We stapten nog wat door. Dorstig weer was het en we waren onderweg geen enkel kroegje meer tegengekomen. Op 5 km van het eindpunt werd er een pauzeke ingelast onder de schaduw van een een iep. Op een bankske weliswaar. Een 'local' kwam er aangewandeld. Ook deze mens sprak ons vriendelijk aan. Met de vraag of we ergens in de geburen een terrasje konden strikken kwamen we te weten dat we er op een haar na voorbijgewandeld waren. Maar, en hij wees naar een huizeke enkele honderden meters verderop, dat huis met die witte gevel daar, daar woon ik. Ik kan jullie daar wel een pintje aanbieden. Die brave man vertelde van zijn voettocht naar Scherpenheuvel. Hij had daarvan geleerd dat hij zeker niet mocht gaan zitten onderweg. Op zijn eerste tocht had hij dat wel gedaan en zo bleek; hij kon niet meer bewegen eens hij rechtop was gaan staan.

Een kroegje hebben we toch nog gevonden maar daarvoor moesten we eerst nog doorstappen tot in Tongeren centrum op de grote markt. Een sfeervol terrasje vlak aan het standbeeld van Ambiorix nodigde uit tot plaats te nemen. Bij dat standbeeld herinnerde ik mij m'n motortochtje van vele jaren geleden. Meta, een vriendin die toen meereed maakte toen de opmerking dat dienen Ambiorix nogal klein geschapen was. Ze zal er nu wel niet wakker van liggen maar ik kan haar melden dat zijn fysieke toestand ongewijzigd is gebleven na al die jaren. Den Hugo laafde zich op dat terraske aan een authentieke gueuze, voor mij een Maredsous blond en de Ronny, die meer van hoppige bieren houdt, bestelde een Paljas.
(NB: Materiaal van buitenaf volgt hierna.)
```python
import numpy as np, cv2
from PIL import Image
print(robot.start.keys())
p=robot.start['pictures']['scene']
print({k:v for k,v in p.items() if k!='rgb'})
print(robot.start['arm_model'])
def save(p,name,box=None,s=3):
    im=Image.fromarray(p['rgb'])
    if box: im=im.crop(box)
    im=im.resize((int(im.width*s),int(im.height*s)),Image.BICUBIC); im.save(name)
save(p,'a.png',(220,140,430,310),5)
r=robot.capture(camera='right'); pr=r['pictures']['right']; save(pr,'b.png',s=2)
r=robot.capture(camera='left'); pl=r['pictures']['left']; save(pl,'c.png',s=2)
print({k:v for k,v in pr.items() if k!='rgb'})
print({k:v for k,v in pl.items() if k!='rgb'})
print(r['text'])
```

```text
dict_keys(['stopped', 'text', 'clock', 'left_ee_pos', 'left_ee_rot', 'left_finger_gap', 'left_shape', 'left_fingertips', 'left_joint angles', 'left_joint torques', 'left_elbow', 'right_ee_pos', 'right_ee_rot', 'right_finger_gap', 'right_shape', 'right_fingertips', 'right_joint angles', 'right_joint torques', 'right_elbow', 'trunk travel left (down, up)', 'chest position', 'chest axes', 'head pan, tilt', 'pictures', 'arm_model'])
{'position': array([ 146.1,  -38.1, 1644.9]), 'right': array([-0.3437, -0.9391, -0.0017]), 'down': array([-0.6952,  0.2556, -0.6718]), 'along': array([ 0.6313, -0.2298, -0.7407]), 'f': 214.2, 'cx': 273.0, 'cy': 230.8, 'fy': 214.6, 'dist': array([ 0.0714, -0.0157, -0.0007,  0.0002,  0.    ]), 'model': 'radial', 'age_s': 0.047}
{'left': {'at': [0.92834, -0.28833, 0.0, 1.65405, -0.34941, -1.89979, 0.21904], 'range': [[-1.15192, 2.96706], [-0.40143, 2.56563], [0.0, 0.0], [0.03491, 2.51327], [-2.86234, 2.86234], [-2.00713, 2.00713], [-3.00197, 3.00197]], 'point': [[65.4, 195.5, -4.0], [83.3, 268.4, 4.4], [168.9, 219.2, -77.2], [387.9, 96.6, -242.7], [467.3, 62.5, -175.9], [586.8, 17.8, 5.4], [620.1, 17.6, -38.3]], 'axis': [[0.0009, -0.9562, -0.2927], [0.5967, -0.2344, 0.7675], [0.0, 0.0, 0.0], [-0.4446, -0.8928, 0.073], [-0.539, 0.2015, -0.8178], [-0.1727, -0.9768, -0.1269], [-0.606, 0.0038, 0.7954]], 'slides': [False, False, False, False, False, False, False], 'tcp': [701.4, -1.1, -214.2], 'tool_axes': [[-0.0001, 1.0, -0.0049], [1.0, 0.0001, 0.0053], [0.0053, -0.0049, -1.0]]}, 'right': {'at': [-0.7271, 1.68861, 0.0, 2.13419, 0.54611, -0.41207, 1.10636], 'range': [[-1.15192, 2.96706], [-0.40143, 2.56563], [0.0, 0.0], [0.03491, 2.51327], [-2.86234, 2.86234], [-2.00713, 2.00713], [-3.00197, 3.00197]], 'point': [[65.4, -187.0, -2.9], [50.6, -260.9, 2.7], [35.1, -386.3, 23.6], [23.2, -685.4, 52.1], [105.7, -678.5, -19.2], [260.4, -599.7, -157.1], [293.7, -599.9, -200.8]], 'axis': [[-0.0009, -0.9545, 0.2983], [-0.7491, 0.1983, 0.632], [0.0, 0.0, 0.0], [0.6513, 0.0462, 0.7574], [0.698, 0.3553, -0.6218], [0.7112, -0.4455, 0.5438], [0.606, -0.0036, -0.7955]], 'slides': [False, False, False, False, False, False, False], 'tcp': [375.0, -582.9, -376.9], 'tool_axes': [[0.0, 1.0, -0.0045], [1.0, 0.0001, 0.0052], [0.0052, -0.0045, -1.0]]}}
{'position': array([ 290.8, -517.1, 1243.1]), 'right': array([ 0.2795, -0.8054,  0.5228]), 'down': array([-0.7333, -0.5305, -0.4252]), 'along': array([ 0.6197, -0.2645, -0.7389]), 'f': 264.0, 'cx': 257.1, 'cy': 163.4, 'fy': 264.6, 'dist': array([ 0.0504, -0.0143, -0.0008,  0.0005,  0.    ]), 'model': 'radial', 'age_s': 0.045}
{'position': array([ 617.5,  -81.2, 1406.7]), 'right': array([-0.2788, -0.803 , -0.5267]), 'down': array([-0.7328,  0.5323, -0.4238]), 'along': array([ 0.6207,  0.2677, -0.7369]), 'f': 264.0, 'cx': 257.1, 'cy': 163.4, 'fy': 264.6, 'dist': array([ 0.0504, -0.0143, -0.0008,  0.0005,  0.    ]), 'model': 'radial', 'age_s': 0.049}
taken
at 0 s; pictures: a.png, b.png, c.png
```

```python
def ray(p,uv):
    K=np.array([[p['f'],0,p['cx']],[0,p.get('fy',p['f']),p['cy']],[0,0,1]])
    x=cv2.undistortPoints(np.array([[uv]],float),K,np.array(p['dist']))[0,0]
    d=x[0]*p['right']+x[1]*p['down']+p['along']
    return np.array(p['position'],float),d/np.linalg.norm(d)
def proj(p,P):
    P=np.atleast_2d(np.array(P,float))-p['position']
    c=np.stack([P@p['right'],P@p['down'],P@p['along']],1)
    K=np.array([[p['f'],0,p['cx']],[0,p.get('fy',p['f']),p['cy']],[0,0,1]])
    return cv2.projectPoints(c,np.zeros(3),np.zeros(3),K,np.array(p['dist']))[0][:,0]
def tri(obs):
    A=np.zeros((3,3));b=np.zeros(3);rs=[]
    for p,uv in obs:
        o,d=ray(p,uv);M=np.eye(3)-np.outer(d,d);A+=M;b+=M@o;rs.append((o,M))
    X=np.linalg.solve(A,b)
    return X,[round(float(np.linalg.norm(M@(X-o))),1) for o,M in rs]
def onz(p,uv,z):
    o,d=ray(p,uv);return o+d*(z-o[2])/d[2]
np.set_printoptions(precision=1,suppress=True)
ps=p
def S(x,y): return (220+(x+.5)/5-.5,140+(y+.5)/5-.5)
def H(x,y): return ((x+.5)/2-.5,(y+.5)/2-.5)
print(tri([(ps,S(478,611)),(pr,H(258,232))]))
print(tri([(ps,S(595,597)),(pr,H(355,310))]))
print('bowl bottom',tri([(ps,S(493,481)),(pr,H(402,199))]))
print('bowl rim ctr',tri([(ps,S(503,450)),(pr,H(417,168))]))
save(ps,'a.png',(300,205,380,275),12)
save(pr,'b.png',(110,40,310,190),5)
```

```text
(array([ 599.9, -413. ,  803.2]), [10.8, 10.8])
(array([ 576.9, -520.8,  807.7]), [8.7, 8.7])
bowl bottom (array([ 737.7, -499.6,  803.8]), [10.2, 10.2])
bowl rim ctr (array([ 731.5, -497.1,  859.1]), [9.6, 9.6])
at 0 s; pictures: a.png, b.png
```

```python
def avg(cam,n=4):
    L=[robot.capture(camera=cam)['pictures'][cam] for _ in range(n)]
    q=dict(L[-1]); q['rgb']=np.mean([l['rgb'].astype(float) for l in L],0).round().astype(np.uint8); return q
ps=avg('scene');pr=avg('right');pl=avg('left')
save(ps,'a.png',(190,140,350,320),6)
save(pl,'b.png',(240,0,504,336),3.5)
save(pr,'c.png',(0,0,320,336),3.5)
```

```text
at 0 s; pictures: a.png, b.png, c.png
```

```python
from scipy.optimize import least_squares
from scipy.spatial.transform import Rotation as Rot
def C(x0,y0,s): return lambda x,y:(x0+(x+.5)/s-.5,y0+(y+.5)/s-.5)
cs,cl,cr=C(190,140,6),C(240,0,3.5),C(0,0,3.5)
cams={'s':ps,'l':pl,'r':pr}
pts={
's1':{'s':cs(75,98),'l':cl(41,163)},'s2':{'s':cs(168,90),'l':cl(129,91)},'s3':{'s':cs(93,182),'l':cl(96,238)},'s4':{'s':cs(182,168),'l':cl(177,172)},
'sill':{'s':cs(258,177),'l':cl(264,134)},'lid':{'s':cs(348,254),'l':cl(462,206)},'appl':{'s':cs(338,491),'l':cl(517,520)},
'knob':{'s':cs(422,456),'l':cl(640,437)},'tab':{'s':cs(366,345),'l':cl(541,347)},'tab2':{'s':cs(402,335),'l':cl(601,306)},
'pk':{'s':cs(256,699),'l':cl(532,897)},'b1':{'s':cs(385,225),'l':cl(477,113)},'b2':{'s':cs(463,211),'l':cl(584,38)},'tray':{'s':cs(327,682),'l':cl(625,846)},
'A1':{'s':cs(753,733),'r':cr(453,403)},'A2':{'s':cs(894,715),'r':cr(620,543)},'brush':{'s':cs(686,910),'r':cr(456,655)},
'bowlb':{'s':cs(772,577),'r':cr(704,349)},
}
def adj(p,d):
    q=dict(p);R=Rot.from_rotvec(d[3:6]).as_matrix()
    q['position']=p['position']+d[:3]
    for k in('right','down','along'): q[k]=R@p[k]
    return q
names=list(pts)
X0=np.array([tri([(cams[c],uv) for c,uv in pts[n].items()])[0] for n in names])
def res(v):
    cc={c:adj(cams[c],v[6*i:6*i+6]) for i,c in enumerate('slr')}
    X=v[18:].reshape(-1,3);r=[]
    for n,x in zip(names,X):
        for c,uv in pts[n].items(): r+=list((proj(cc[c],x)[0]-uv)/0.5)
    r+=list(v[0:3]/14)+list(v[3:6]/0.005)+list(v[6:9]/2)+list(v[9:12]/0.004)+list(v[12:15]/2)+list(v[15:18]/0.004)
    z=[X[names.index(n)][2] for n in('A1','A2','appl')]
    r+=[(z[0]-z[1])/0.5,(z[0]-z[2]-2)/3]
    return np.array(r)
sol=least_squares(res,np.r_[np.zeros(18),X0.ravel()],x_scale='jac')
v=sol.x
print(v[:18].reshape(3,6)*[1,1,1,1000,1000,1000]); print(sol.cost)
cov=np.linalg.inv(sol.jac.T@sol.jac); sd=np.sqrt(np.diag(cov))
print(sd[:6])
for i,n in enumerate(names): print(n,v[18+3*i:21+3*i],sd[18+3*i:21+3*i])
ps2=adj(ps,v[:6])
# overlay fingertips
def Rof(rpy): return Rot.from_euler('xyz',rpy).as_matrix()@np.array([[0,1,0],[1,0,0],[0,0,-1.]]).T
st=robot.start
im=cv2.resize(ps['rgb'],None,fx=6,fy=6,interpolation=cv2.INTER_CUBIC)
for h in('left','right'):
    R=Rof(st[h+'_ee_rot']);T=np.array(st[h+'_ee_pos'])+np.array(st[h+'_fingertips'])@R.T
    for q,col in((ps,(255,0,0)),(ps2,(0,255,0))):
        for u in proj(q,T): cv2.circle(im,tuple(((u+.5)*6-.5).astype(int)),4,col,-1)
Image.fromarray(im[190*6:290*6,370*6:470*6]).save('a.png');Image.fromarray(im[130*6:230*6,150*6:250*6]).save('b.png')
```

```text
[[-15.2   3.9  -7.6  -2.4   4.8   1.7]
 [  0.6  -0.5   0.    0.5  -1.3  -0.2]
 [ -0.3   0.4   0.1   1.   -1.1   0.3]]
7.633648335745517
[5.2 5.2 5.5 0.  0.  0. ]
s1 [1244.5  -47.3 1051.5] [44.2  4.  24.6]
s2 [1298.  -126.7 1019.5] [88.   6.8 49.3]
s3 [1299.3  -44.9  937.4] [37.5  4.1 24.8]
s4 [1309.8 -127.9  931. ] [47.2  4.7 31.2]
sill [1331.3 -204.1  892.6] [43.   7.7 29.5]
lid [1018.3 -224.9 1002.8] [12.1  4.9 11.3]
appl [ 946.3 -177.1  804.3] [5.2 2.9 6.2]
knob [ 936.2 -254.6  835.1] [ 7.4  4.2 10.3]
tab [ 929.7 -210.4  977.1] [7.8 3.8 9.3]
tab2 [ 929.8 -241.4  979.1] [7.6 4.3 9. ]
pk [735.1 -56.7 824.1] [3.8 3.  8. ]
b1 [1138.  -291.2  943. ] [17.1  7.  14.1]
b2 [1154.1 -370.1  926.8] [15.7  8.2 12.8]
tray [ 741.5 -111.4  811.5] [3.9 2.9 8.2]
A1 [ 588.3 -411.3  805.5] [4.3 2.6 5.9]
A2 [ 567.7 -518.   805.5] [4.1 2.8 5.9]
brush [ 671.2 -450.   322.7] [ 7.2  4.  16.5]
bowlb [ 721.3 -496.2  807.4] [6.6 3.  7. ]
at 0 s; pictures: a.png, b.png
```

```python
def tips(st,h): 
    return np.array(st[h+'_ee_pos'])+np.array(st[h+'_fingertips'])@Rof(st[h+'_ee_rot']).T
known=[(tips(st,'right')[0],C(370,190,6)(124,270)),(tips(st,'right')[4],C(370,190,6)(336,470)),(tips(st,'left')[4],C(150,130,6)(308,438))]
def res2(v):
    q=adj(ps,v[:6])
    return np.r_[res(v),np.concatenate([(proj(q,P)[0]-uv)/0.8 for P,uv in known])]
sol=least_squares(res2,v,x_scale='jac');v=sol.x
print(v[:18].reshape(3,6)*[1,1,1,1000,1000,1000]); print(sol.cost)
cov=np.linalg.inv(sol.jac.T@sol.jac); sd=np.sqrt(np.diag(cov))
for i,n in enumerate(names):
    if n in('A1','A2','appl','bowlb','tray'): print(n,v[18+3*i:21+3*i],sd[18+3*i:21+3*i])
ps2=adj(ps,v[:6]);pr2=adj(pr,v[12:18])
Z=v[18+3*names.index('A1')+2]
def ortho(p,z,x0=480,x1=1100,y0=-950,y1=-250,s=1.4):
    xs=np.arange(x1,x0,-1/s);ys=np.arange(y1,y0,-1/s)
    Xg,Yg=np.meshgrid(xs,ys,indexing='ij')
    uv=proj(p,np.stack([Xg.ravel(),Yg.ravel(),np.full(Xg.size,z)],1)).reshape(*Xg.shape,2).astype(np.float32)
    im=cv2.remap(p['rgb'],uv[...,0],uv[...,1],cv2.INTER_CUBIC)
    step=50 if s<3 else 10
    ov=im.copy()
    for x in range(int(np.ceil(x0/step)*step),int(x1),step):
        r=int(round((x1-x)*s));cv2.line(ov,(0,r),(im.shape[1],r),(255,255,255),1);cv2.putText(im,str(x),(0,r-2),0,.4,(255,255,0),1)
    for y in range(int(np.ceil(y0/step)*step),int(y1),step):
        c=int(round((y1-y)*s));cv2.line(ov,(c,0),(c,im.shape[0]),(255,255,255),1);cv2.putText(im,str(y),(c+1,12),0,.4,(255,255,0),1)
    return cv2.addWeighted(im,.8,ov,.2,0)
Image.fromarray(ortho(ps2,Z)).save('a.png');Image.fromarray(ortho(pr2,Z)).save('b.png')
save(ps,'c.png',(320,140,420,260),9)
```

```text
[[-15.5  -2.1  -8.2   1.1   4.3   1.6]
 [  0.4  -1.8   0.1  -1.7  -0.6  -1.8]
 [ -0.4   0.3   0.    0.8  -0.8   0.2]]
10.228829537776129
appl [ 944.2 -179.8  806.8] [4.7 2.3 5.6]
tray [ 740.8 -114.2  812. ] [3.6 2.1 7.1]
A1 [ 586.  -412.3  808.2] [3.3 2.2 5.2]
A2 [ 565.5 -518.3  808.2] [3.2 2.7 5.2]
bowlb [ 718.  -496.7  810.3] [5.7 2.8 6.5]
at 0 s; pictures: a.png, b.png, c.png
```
Voor de Catsjou een bakske water dat we afhandig maakten van een schoothondje liggend aan een aanpalend terrastafeltje. De eigenaars van dit beestje, franssprekende toeristen, maakten helemaal geen bezwaar. Een mooie afsluiter weeral van een knappe wandeling.
Tot aan de statie was het nog een kleine kilometer lopen via de winkelwandelstraat. Er kon aan het station nog een laatste heildronk soldaat gemaakt worden want er moest nog even gewacht worden op de trein. In de gauwte dan maar. In het statiecafé kregen we het gezelschap van een straalbezopen dame. Jongens, die madam was lazarus. Ze dronk witte wijn, al een geluk want moest het rode geweest zijn ... ze morste meer op haar kleren dan dat ze in haar keelgat goot. Haar portemonnée had ze eerder al leeggeschud op de vloer. Die centjes heb ik nog voor haar opgeraapt. Nochtans was het een vriendelijk mens. De Catsjoe deelde in haar gentilesse en moest het bekopen met oeverloos geflodder. Zelf zou ze graag een hond gehad hebben maar haar vriend maakte bezwaar. Althans dat konden we opmaken uit haar gewauwel. Ach, ik oordeel niet, men kent immers de oorzaak niet waarbij men voor de drankroes kiest. Tijd om naar huis te gaan. Moeder roept ! Oefening baart kunst. Op de trein huiswaarts herinnerde de Ronny zich opeens zijn voornemen terug om zijn communicatieskills naar een hoger niveau te brengen. Deze keer was het een sympathieke roodharige jonge dame die in de prijzen deelde en opnieuw was het de Catsjoe die voor het bindmiddel zorgde. Het is toch verbazingwekkend hoe zo een beestje de sociale contacten bevordert. Onze wandeling zat er ondertussen bovenarms op. 
Wel, dit mocht weeral een zoveelste geslaagde dag genoemd worden. Om halftwaalf was ik pas thuis.